We solve the problem in two ways.

Method 1: Let $\Pr(F)$ be the probability that the student knows the answer to the first question; let $\Pr(S)$ be the probability that the student knows th answer to the second question; let $\Pr(S \mid F)$ be the probability that the students know the answers to the second question given that the student knows the answer to the first question. Then the probability that the student knows the answer to both questions is $$\Pr(F \cap S) = \Pr(F)\Pr(S \mid F) = \frac{20}{25} \cdot \frac{19}{24} = \frac{19}{30}$$

Method 2: The student will be able to answer both questions if they are drawn from the $20$ questions the student knows how to answer. Since there are a total of $25$ questions from which the two questions on the ticket are drawn, this has probability $$\Pr(F \cap S) = \frac{\dbinom{20}{2}}{\dbinom{25}{2}} = \frac{190}{300} = \frac{19}{30}$$ of occurring.

What is the probability that the student knows only one answer?

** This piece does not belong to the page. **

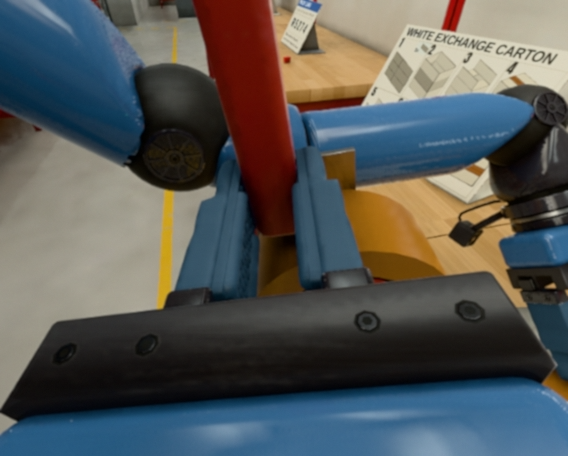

We again solve the problem in two ways.

Method 1: The student either knows the answer to the first question but does not know the answer to the second question, or the student knows the answer to the second question but does not know the answer to the first question. Hence, the probability that the student can answer exactly one of the questions is $$\Pr(F \triangle S) = \Pr(F)\Pr(S' \mid F) + \Pr(F')\Pr(S \mid F') = \frac{20}{25} \cdot \frac{5}{24} + \frac{5}{25} \cdot \frac{20}{24} = \frac{1}{6} + \frac{1}{6} = \frac{1}{3}$$

Method 2: If the student can answer exactly one of the questions, the ticket must contain one of the $20$ questions the student knows and one of the five the student does not know. Hence, the probability that the student can answer exactly one of the questions is $$\Pr(F \triangle S) = \frac{\dbinom{20}{1}\dbinom{5}{1}}{\dbinom{25}{2}} = \frac{100}{300} = \frac{1}{3}$$

What is the probability that the student does not know either answer?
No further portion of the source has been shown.